Washington And The West Struggle For A Way Forward

Moments after he greeted Americans newly released from Russian prisons last month, President Joe Biden was asked if he had any message for Vladimir Putin. “Stop,” he replied.

But whether Biden meant jailing innocent foreigners, persecuting Russian dissidents, invading Ukraine, violating international law or challenging the U.S.-led global order, Putin has shown no sign of backing down.

And that means one of the most deeply vexing questions facing Western leaders — including Biden and whoever succeeds him next year — is what to do about it.

On each side of the Atlantic, there is uncertainty about how to counter Putin’s aggression without stoking a direct conflict with the man who controls the world’s largest nuclear arsenal.

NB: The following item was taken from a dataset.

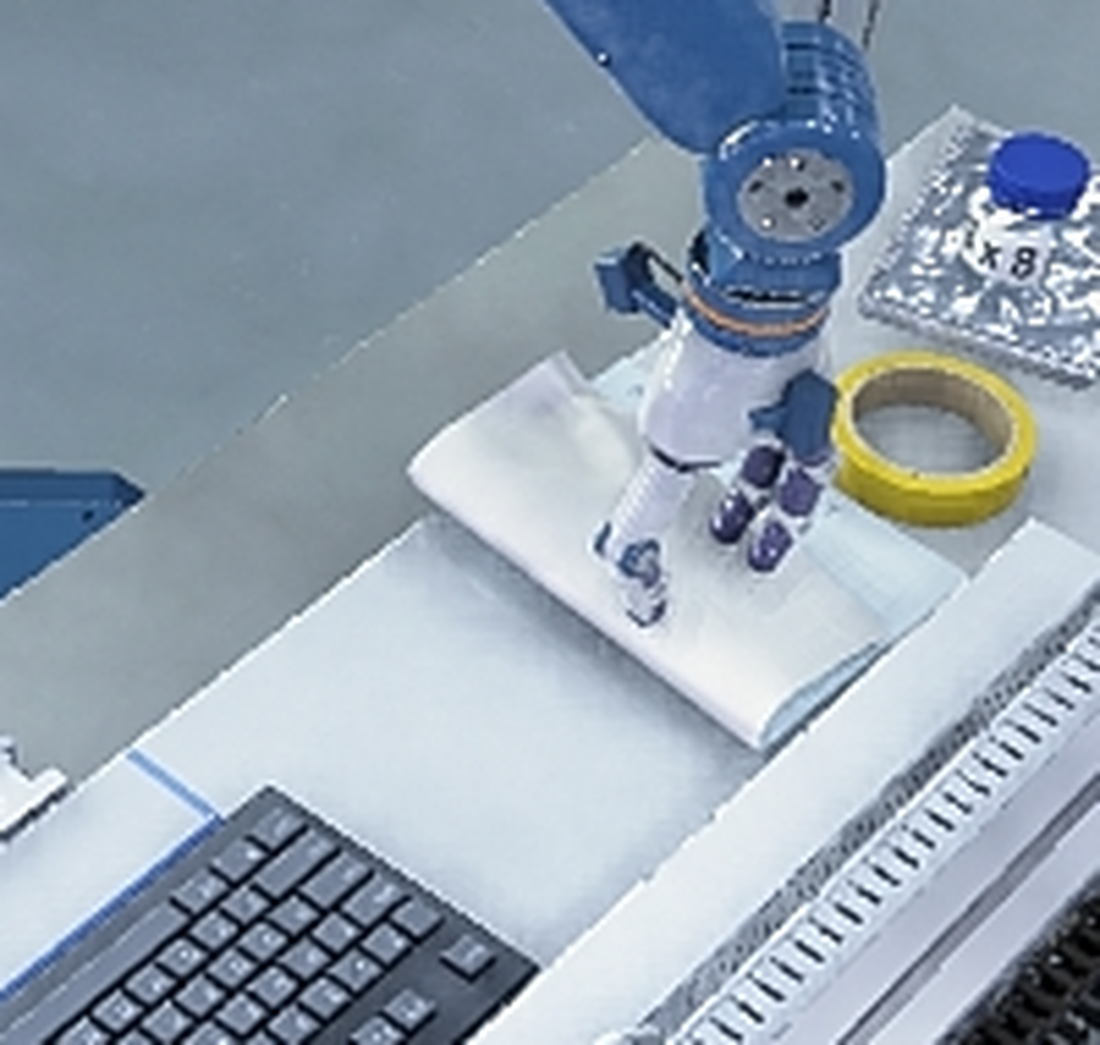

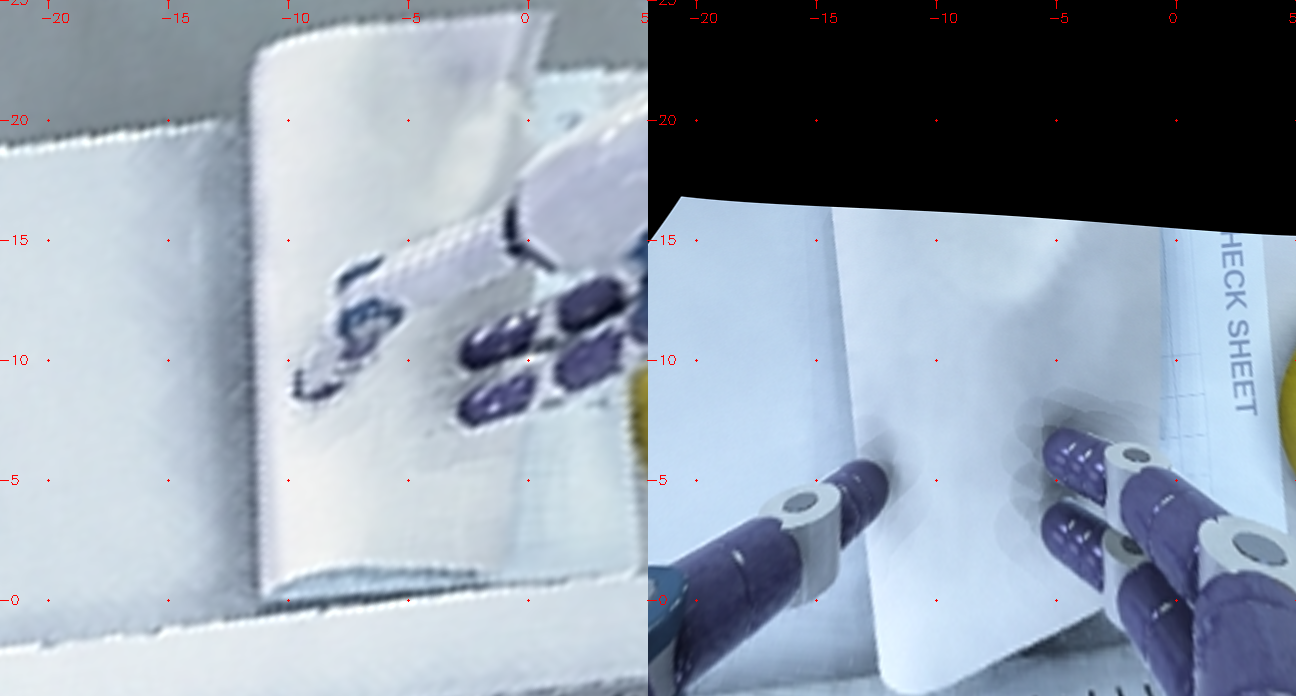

That fear — and the inability, even of Western diplomats with decades of experience dealing with the Kremlin, to see a viable path forward — has revived calls for Cold War-style containment: restricting contacts with Moscow to essential issues and bracing for conflict by boosting Europe and Ukraine’s military capacity.

Current U.S. policy is “more of a reaction and an outgrowth to events,” said Fiona Hill, a senior fellow at the Brookings Institution who has advised multiple administrations on Russia policy and was President Donald Trump’s top Russia adviser at the National Security Council. “We haven’t had a holistic approach,” Hill said.